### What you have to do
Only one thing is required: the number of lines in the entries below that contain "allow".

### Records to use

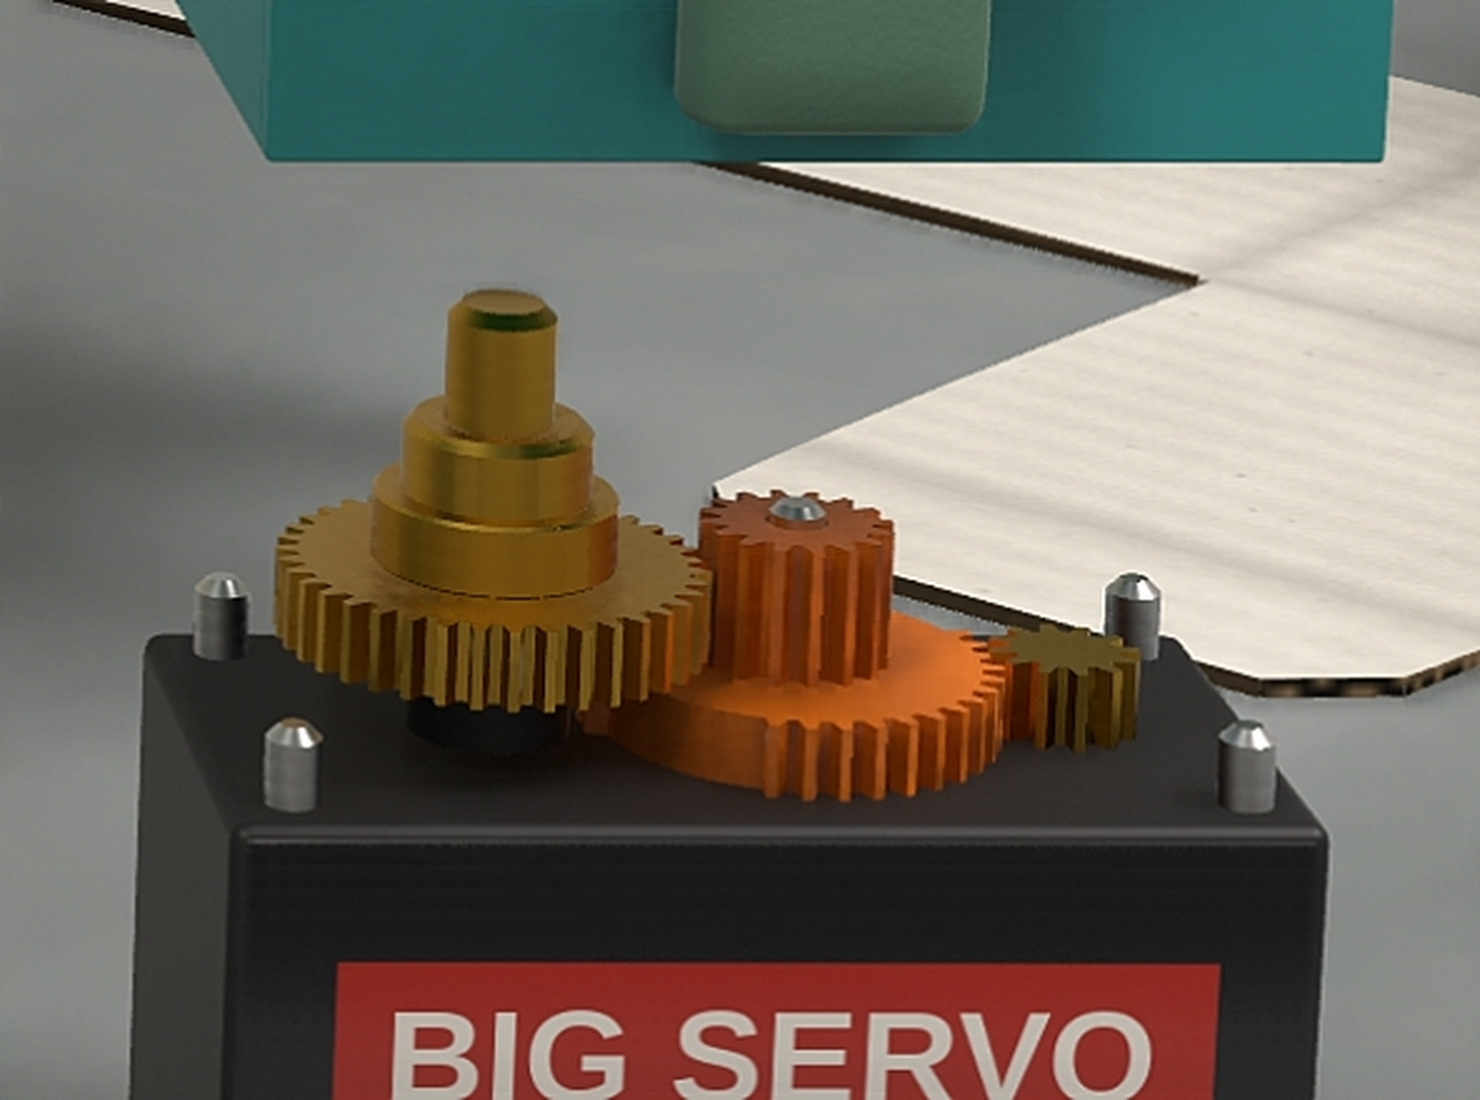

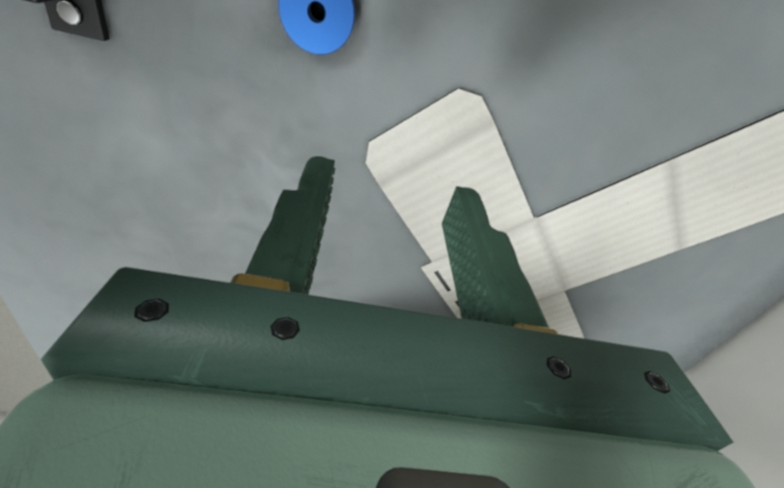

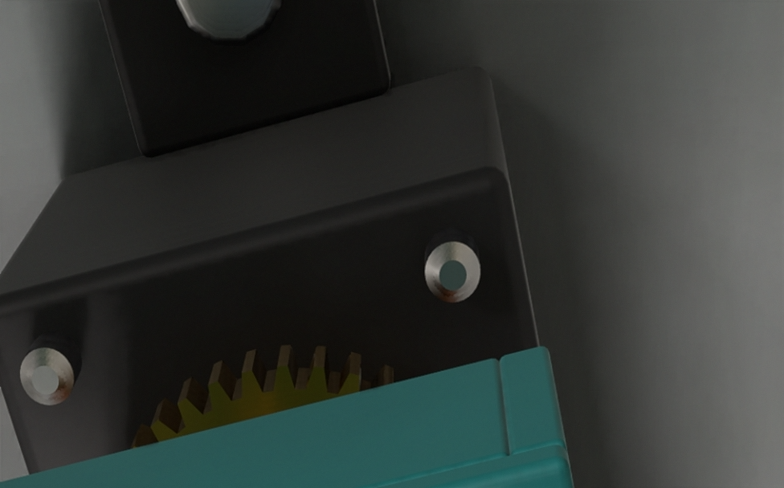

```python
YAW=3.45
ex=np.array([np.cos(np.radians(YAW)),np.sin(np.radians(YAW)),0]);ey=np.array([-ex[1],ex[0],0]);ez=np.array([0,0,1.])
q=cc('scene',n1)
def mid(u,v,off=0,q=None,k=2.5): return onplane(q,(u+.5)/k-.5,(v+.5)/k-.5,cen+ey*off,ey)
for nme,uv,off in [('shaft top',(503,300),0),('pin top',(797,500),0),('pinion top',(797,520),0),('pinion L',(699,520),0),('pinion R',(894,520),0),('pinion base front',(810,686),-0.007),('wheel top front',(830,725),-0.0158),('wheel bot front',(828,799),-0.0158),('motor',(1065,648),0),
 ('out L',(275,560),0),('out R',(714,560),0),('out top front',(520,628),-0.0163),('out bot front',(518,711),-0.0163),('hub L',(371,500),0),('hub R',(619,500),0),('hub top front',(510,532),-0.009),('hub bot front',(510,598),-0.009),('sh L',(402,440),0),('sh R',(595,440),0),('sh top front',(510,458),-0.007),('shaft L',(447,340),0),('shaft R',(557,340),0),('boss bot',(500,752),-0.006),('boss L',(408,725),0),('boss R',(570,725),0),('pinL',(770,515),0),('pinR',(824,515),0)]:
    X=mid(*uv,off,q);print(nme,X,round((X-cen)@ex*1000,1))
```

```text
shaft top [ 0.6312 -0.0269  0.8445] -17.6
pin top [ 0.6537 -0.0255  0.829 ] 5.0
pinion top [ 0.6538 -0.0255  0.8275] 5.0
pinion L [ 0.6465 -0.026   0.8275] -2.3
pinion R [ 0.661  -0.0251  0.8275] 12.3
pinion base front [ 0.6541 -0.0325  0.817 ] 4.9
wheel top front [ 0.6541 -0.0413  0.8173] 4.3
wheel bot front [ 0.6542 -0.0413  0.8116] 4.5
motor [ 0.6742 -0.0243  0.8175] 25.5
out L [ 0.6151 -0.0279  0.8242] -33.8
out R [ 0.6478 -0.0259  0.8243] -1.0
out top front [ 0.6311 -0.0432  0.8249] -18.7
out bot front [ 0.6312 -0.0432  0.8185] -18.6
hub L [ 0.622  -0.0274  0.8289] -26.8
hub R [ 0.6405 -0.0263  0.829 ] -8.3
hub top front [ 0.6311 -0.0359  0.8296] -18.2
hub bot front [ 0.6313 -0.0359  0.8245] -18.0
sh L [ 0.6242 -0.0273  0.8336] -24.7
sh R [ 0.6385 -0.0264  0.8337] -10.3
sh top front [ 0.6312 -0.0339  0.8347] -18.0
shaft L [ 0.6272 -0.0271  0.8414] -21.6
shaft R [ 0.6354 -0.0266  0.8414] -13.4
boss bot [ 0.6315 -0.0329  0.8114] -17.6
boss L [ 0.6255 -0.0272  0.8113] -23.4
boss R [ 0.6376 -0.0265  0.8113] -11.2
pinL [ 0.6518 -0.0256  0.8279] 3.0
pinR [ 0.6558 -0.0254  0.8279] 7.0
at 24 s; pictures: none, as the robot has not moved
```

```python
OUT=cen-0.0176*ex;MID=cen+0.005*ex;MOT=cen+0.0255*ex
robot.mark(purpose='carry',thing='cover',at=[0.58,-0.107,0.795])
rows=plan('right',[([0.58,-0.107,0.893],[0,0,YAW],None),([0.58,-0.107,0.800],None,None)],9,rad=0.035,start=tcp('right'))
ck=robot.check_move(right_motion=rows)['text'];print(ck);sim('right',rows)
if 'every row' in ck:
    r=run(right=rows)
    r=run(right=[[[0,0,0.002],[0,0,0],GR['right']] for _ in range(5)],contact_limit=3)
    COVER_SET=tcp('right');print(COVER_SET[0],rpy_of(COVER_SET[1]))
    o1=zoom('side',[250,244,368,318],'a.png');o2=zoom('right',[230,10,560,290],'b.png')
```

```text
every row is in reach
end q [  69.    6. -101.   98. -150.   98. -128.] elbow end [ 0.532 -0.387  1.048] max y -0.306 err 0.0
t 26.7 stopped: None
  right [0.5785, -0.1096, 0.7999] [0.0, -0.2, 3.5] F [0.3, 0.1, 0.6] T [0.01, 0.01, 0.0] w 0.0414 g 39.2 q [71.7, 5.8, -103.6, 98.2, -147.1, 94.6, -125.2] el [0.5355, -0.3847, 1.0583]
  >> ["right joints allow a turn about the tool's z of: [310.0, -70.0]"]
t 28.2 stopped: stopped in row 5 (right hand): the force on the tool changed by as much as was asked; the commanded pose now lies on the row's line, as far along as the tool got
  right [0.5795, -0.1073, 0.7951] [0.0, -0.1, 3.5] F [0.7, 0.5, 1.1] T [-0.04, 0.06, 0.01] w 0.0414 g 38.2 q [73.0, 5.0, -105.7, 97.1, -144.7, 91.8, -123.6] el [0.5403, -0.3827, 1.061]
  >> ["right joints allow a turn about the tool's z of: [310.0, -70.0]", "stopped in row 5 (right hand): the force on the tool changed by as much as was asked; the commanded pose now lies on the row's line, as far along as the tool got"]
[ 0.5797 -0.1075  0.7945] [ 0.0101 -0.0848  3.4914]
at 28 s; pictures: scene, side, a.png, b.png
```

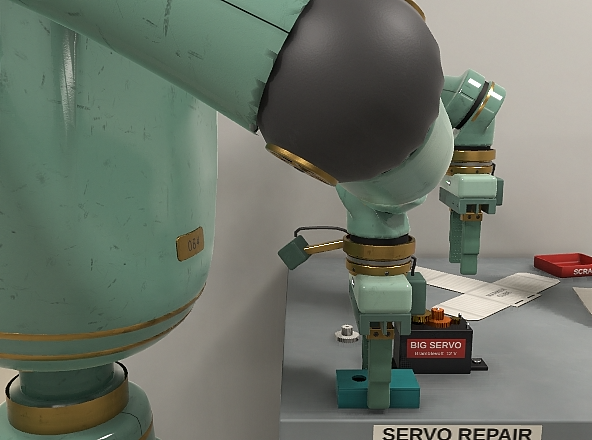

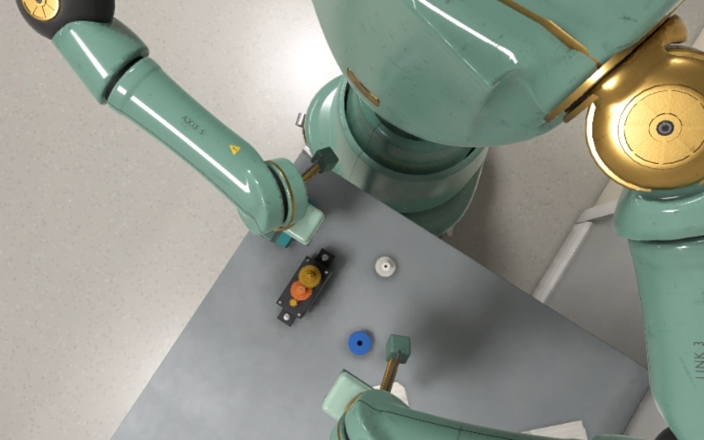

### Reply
2